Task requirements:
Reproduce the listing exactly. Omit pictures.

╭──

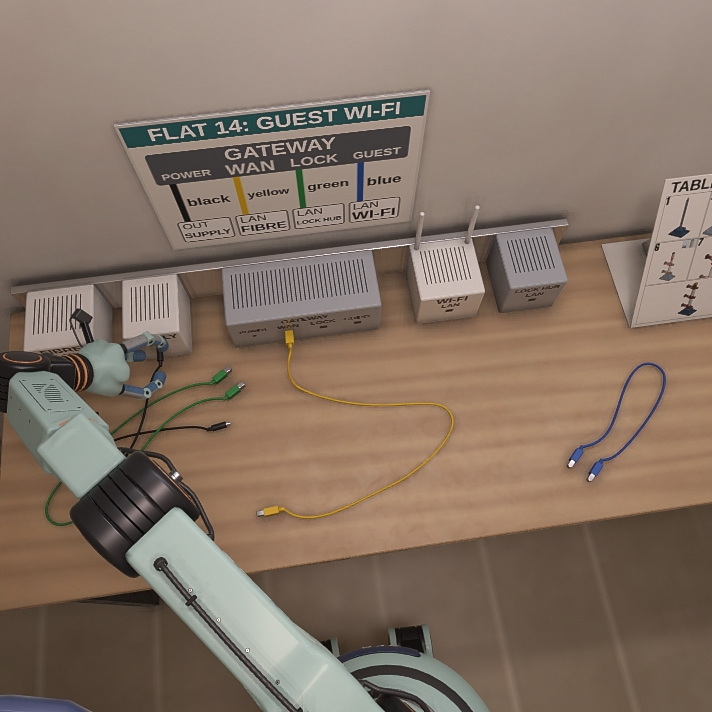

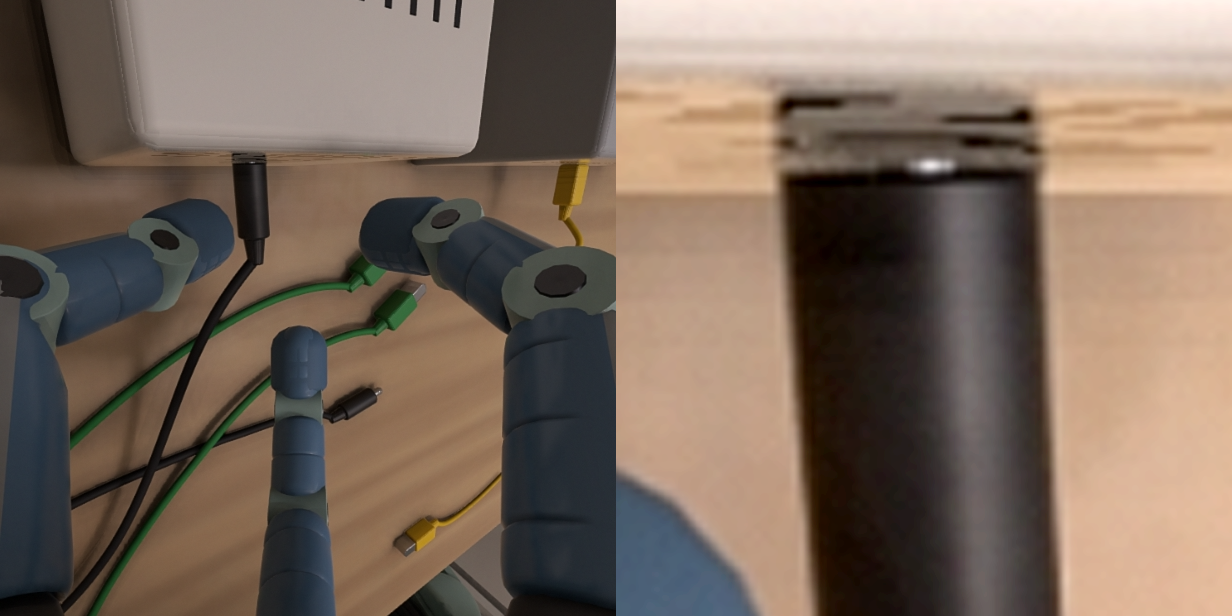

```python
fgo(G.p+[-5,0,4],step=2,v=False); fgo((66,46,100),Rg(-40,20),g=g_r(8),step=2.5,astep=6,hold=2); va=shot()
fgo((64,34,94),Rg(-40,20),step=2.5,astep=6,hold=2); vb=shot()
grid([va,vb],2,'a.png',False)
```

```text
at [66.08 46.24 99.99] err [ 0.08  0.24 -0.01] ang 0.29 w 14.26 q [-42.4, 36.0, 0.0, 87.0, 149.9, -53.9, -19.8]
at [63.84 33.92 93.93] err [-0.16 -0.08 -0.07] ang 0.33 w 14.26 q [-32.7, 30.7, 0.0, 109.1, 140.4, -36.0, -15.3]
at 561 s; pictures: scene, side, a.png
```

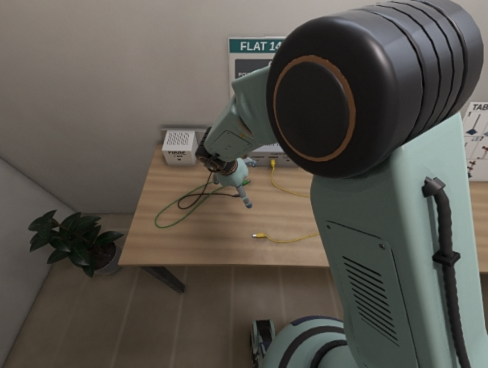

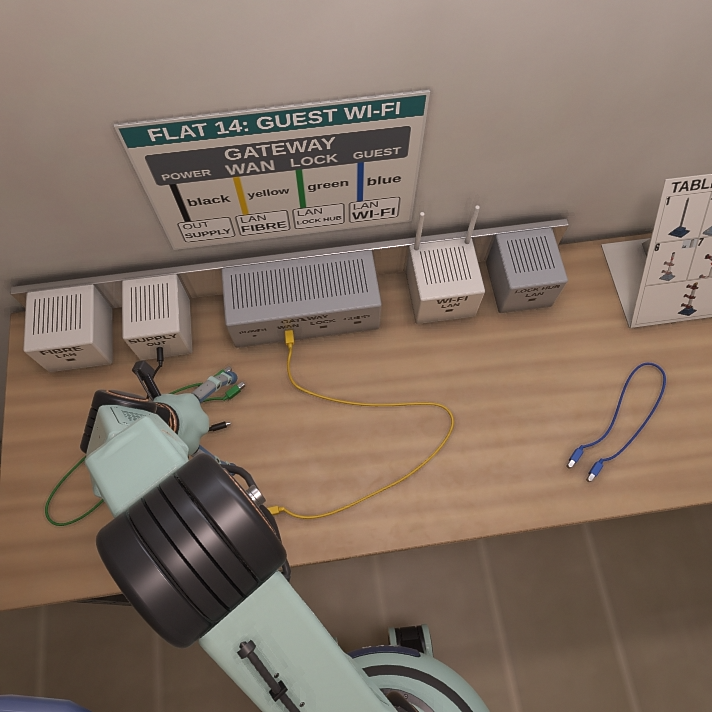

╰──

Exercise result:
```python
fgo(G.p+[-5,0,4],step=2,v=False); fgo((66,46,100),Rg(-40,20),g=g_r(8),step=2.5,astep=6,hold=2); va=shot()
fgo((64,34,94),Rg(-40,20),step=2.5,astep=6,hold=2); vb=shot()
grid([va,vb],2,'a.png',False)
```

```text
at [66.08 46.24 99.99] err [ 0.08  0.24 -0.01] ang 0.29 w 14.26 q [-42.4, 36.0, 0.0, 87.0, 149.9, -53.9, -19.8]
at [63.84 33.92 93.93] err [-0.16 -0.08 -0.07] ang 0.33 w 14.26 q [-32.7, 30.7, 0.0, 109.1, 140.4, -36.0, -15.3]
at 561 s; pictures: scene, side, a.png
```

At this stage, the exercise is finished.